You should also be able to calculate the energies of the Be 3+ ion, though you may need to modify the formula.

I may edit this answer if I get around to revising this stuff.

edit: This question is easier than I expected. A single electron atom is called a Bohr atom.

The energy levels of a Bohr atom are given by:

E = -Z²×RH/n²

Z is nuclear charge (atomic number)

RH is a constant 2.180 x 10^-18 J

n is orbital principle quantum number.

In the ground state the electron should be in the 1s orbital. ie n = 1 for hydrogen. For Be3+ electron is in 4f orbital. that is, n = 4.

The ionisation energy is that required to move the electron to n = ∞. At n = ∞, E = 0, which makes sense.
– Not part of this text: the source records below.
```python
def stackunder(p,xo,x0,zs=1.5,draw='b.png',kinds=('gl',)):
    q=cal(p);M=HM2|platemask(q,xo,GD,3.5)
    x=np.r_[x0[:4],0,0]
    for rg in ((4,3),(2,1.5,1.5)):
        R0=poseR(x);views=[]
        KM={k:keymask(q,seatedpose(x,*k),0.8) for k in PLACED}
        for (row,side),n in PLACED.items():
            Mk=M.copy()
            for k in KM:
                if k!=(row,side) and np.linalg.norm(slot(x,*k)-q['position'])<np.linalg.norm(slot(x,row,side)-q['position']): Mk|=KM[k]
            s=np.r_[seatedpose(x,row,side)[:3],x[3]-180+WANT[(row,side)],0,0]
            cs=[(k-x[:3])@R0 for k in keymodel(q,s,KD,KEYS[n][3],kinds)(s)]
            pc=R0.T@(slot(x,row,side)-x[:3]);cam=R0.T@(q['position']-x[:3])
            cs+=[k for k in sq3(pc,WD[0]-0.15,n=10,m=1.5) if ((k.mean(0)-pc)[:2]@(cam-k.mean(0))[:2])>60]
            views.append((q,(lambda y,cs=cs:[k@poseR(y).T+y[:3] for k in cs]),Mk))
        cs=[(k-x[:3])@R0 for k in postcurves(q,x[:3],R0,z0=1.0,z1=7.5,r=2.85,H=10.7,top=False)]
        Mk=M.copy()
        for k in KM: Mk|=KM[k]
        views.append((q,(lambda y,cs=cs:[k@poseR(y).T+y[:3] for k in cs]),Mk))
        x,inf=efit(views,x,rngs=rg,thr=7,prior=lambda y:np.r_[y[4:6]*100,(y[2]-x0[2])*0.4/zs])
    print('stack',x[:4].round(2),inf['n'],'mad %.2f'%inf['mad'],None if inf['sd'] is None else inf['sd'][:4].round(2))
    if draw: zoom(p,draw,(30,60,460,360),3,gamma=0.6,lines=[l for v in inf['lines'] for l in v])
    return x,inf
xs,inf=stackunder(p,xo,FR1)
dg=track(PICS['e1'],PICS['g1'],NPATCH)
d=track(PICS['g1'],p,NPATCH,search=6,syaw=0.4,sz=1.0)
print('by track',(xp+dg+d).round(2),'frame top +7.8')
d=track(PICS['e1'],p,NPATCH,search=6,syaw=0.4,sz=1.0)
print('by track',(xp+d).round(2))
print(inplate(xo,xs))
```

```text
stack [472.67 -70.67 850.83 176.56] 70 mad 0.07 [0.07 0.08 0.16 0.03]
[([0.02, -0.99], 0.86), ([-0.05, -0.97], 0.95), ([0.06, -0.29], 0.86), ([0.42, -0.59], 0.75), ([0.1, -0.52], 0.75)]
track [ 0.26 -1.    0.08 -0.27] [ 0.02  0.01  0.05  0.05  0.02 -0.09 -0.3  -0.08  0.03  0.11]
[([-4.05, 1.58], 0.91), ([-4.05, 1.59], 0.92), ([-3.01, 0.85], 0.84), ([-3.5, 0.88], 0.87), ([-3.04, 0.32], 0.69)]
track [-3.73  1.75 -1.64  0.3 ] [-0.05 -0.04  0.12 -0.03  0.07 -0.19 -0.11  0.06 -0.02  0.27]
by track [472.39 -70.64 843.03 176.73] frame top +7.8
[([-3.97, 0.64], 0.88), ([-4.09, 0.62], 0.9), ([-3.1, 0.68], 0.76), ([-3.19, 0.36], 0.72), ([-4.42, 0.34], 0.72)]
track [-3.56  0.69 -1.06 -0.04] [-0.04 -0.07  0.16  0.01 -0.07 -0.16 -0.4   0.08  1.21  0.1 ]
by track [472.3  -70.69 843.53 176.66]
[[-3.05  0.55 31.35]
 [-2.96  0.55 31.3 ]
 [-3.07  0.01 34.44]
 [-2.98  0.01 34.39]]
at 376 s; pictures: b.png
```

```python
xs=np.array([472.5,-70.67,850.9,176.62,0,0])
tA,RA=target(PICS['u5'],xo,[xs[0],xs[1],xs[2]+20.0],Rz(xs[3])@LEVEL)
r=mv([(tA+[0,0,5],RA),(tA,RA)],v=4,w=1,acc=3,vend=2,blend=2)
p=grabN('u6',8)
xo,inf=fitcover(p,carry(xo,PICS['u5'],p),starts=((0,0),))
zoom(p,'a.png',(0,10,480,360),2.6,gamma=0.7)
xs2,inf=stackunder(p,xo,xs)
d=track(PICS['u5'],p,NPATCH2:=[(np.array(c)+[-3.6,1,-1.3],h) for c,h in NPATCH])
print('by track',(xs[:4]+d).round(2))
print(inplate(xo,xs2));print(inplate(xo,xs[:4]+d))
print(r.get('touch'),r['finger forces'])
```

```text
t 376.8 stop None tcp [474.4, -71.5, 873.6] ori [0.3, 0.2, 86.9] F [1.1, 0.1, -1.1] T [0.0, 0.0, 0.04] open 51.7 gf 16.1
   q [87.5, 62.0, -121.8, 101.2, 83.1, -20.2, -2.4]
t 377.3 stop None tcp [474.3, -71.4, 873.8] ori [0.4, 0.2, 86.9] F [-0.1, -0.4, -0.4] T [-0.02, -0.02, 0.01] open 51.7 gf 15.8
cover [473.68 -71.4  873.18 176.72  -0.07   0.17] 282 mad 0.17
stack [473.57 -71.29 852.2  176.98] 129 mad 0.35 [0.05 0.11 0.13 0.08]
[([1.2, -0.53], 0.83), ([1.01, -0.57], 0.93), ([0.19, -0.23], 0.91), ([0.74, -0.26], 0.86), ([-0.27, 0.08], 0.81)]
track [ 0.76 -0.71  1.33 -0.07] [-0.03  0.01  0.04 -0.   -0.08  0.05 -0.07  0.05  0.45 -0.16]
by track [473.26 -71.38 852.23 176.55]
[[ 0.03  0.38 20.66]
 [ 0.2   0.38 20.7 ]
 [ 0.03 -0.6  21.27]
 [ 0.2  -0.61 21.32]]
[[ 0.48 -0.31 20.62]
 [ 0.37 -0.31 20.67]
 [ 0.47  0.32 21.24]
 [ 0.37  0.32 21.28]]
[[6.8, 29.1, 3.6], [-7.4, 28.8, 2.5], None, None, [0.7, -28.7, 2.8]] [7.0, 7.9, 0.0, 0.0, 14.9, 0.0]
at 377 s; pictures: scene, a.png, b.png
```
So the energy calculated by the equation is the ionisation energy.

because I CBF doing calcs, and I know other stuff is constant, I just compare Z²/n²

H: 1s: 1²/1² = 1

Be3+: 4f: 4²/4² = 1

So yes, ionisation energies are identical.

A larger nuclear charge would be expected to more strongly attract the electron (greater electrostatic force), thus requiring more energy to liberate electron. But when the electron is further away it is less strongly attracted (force decays with distance squared). Of course the orbital isn't an exact distance from centre (it's a function) but I guess the average election density gets further away for higher energies.